Des interdictions précises. L’ordonnance fixe des limites strictes à ne pas dépasser. À partir du 7e mois de grossesse, par exemple, une femme ne peut plus porter plus de 5 kg. Il est également interdit de l’exposer à des températures supérieures à 28°C, à un bruit dépassant 85 dB, à certaines substances dangereuses ou à un rythme de travail cadencé.
Horaires adaptés et interdiction du travail de nuit. Dès la 8e semaine précédant l’accouchement, le travail de nuit (entre 20h et 6h) est interdit. Si aucun poste adapté n’est envisageable, l’employée a droit à 80% de son salaire.
Pauses et congé maternité. À partir du 4e mois de grossesse, des pauses supplémentaires ainsi que la possibilité de s’allonger deviennent obligatoires. Dès le 6e mois, le travail debout est limité à 4 heures par jour. Après l’accouchement, un congé de maternité de huit semaines est requis, prolongeable de huit semaines.
En somme, ces exigences ont pour objectif que les entreprises mettent en place un ensemble de mesures intégrant la connaissance et la maîtrise des risques, l’information du personnel ainsi que l’adaptation des conditions de travail et l’accompagnement via les cadres.
Pourquoi ces obligations sont-elles si peu respectées?
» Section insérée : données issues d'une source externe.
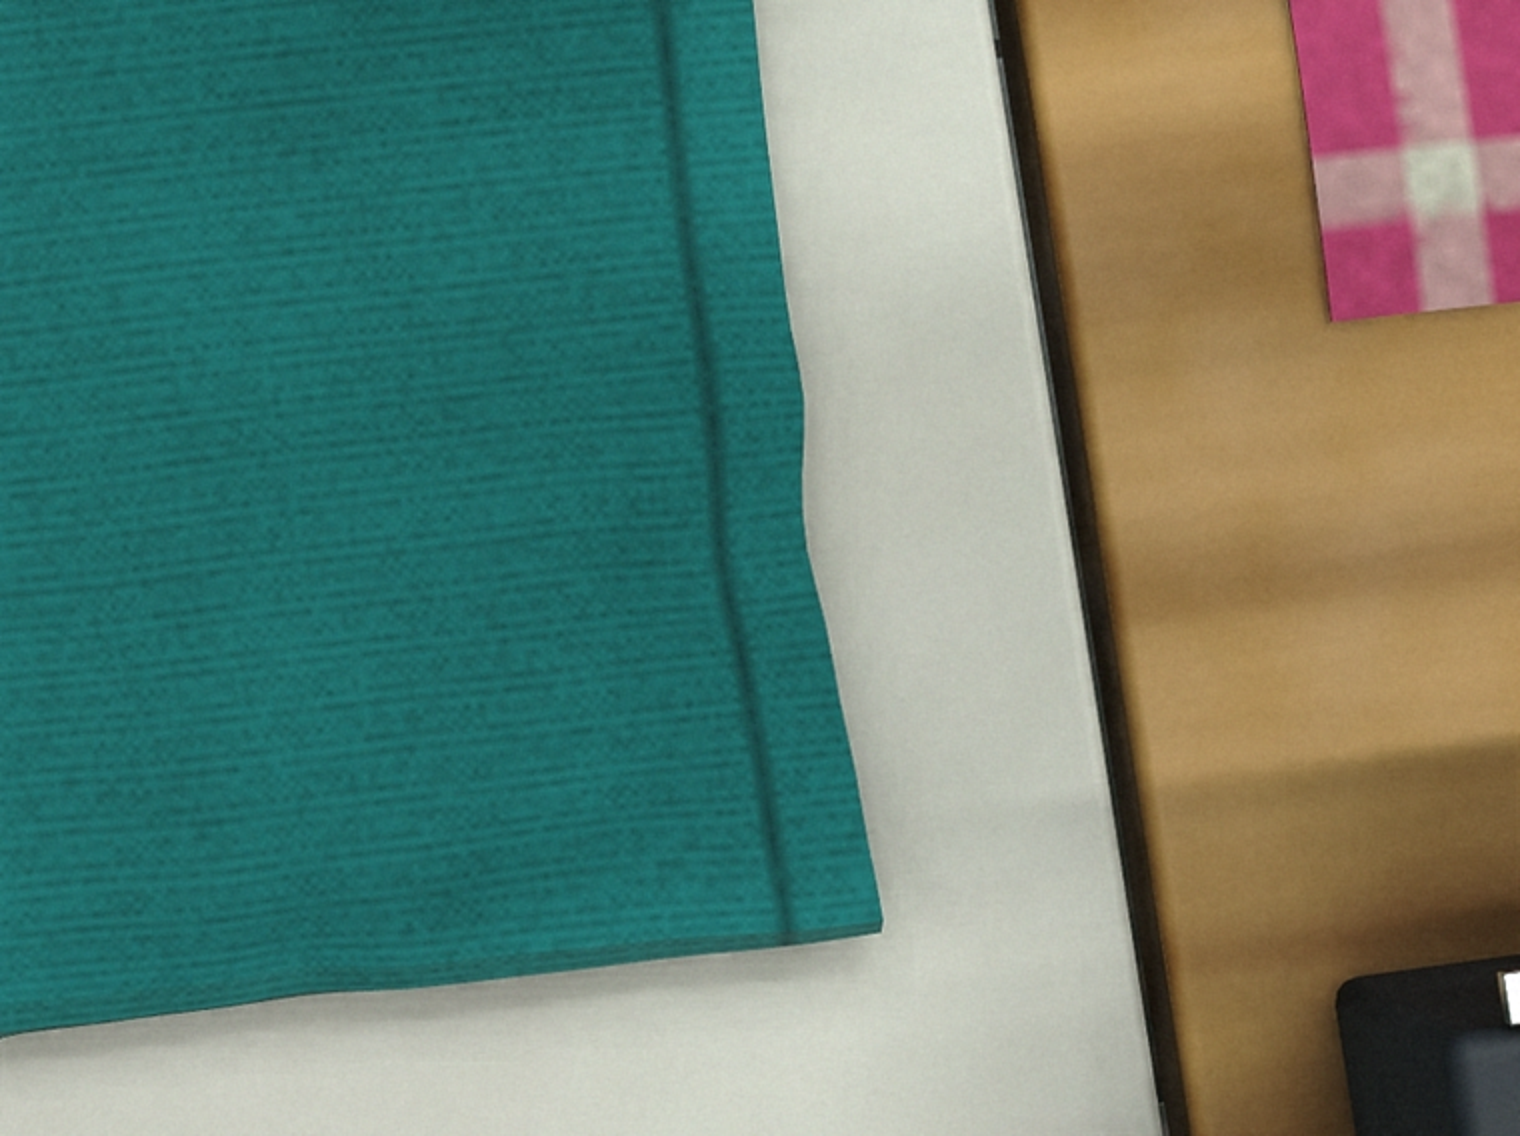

Le principal obstacle reste le manque d’information. Près de 9 PME romandes sur 10 ignorent en grande partie leurs obligations en matière de protection de la maternité. Autre réalité préoccupante: de nombreuses salariées n’osent pas annoncer leur grossesse suffisamment tôt par peur d’éventuelles discriminations, ou parce qu’elles doutent de la bienveillance de leur hiérarchie. Cela les expose à des conditions de travail qui peuvent nuire au bon déroulement de leur grossesse.
Des pistes pour améliorer la situation
Élaborer un «vrai» concept OProMa incluant information dès l’embauche, analyse des risques, adaptation des postes et communication entre employeur, collaboratrice et médecin traitant.
Faire appel à des experts en santé au travail pour une évaluation fine des situations et la mise en place de mesures individualisées.
Informer et sensibiliser employés, RH, et surtout managers de proximité sur les droits des femmes enceintes et les mesures de protection.
Proposer du télétravail ou adapter les postes lorsque cela est possible (réduction du temps de déplacement, tâches administratives…).
Transformer (enfin!) une obligation en opportunité
L’OProMa impose un cadre légal exigeant, mais qui reste trop souvent partiellement appliqué. Pourtant, sa mise en œuvre peut devenir un formidable levier de transformation culturelle. En l’inscrivant dans une démarche plus large d’inclusion, les entreprises peuvent faire bien plus: protéger leurs talents, fidéliser leurs collaboratrices, renforcer leur image d’employeur responsable, et contribuer à un monde du travail plus équitable.
Et dans votre entreprise, où en êtes-vous?
- Disposez-vous d'une procédure claire en cas d'annonce de grossesse?
- Connaissez-vous la checklist SECO «Protection de la maternité au lieu de travail»?
- Collaborez-vous avec un médecin du travail ou un spécialiste MSST?
- Vos managers ont-ils reçu une formation sur le sujet?